Abbé Guillaume smiled in satisfaction, and looked affectionately at his friend. ‘I have looked forward with impatience to this visit with you, mon frère. I carry you in my heart, though I see you seldom. It is an honour to be your guest.’

There was a knock at the door, and Brother Tom entered quietly. Brother Richard had sent him: ‘He has a guest, Tom. Someone important, I think. He may need you to wait upon them.’

Père Guillaume looked round to see who had entered the room, and when his eyes lit on Brother Tom, he put down the beaker of wine which looked so incongruous in his elegant hand, and heaved himself to his feet.

‘Frère Thomas! Mon ami! You remember me? You, I shall never forget, never! I see you as if it happens now before my eyes, standing like a prophet of God over that Augustinian snake, storming at him as the gravy dripped from his furious face. Ah, Sancta Maria, that was a moment to remember!
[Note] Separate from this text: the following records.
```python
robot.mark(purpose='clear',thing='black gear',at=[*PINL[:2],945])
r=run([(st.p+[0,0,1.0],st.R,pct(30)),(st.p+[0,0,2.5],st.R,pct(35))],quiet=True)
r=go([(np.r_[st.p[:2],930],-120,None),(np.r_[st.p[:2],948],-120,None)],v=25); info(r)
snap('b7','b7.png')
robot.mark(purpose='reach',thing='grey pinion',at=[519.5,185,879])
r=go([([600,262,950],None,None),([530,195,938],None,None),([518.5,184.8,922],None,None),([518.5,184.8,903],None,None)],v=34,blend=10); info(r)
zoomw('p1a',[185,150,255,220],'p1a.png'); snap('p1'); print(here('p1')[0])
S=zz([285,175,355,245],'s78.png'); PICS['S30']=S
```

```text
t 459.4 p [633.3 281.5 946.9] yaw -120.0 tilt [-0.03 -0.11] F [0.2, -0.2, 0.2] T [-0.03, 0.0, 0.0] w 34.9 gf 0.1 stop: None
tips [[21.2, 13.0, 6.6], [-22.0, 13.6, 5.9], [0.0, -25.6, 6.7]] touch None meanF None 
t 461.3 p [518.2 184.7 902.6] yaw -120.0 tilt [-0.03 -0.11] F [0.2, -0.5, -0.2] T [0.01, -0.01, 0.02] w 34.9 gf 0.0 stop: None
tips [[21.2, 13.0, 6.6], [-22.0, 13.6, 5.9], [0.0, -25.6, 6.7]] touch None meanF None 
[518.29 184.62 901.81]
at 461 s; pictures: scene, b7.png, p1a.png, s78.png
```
Let me embrace you, mon fils!’

He enfolded Tom in a mighty hug, soundly kissed him on both cheeks and stood back with his hands on Tom’s shoulders, beaming at him fondly.

‘“I had rather be”—what was it? A beetle? Mais non, a cockroach! “A cockroach that crawls on the floor in the house where my abbot is master than be the greatest of those who serve under you!” Formidable, eh? I salute you, Frère Thomas. It does my heart good to see you again. May he have some wine, mon père? Is it permitted? Un tout petit peu?’ He turned in enquiry to Father Peregrine, who hesitated.

‘Truly, Guillaume, this is not how we usually spend the afternoon; but yes, why not. Sit down and share some wine with us, Brother.’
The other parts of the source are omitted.